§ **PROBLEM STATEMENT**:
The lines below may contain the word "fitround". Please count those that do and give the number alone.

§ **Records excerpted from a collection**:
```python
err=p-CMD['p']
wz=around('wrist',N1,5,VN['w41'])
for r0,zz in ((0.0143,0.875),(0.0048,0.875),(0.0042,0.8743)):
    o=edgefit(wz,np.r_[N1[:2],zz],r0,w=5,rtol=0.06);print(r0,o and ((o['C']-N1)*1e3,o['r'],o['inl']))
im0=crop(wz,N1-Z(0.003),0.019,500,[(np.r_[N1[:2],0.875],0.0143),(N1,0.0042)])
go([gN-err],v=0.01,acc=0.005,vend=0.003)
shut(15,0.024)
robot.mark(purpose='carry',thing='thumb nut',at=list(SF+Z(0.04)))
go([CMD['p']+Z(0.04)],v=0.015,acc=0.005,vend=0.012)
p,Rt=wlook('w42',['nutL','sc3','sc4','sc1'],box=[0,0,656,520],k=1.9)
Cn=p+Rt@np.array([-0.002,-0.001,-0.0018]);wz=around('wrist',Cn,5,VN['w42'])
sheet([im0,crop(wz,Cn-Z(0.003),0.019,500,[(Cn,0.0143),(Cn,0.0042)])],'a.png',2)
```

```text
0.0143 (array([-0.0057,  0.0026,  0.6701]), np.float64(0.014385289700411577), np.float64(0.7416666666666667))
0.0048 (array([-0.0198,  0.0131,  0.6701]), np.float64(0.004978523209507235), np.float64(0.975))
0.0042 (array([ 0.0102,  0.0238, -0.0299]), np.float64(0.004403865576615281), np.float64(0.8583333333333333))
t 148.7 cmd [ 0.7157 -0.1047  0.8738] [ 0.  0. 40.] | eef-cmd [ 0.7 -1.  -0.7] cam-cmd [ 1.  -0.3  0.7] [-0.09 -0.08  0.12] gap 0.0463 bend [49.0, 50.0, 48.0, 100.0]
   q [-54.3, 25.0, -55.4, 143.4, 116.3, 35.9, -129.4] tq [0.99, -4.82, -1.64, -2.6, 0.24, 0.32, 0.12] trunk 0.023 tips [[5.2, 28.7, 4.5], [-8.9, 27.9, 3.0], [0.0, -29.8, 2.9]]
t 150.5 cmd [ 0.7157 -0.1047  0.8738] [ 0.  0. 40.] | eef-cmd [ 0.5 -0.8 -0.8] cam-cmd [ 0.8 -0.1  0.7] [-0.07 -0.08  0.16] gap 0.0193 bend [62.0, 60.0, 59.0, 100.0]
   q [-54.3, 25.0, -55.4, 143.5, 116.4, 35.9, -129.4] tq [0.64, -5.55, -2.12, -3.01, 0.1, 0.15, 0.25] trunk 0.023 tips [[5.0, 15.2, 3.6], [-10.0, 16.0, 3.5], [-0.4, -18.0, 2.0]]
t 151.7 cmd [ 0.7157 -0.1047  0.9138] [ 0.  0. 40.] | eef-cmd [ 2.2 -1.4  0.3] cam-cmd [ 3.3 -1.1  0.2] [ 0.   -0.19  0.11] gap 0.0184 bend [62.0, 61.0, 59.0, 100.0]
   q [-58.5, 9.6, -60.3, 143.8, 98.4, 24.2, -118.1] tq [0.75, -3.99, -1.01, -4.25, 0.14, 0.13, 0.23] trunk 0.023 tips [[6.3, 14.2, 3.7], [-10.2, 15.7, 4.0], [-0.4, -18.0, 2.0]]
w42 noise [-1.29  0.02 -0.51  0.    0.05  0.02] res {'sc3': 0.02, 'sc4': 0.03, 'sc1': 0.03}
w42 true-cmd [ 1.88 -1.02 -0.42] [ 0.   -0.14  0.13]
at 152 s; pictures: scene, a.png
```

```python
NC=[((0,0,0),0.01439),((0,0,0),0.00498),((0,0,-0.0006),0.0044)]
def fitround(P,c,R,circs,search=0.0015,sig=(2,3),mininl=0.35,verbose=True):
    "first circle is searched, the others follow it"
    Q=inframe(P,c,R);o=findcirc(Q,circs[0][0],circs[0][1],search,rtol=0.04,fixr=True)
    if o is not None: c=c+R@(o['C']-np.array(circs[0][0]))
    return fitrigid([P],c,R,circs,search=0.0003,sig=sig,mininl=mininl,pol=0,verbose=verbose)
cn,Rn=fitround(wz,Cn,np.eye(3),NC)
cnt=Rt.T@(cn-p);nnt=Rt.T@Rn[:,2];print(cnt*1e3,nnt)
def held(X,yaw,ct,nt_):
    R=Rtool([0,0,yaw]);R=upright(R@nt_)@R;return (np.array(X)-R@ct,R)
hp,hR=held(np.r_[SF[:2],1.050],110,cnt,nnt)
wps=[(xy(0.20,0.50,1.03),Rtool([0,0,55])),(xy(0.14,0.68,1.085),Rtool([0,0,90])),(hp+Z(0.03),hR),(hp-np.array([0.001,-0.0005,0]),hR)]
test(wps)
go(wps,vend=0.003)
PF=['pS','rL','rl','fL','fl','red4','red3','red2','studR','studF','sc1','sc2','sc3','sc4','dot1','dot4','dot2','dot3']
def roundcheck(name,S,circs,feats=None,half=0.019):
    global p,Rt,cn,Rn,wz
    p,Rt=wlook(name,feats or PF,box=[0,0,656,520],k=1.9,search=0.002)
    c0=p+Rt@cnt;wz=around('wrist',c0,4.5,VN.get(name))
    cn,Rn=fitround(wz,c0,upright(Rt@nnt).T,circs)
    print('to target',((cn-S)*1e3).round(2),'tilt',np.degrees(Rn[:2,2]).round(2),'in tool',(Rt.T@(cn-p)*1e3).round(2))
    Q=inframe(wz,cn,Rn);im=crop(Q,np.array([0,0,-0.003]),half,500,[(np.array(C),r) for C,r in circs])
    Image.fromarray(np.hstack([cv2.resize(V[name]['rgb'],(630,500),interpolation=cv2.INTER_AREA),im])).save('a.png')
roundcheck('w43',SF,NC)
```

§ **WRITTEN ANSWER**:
3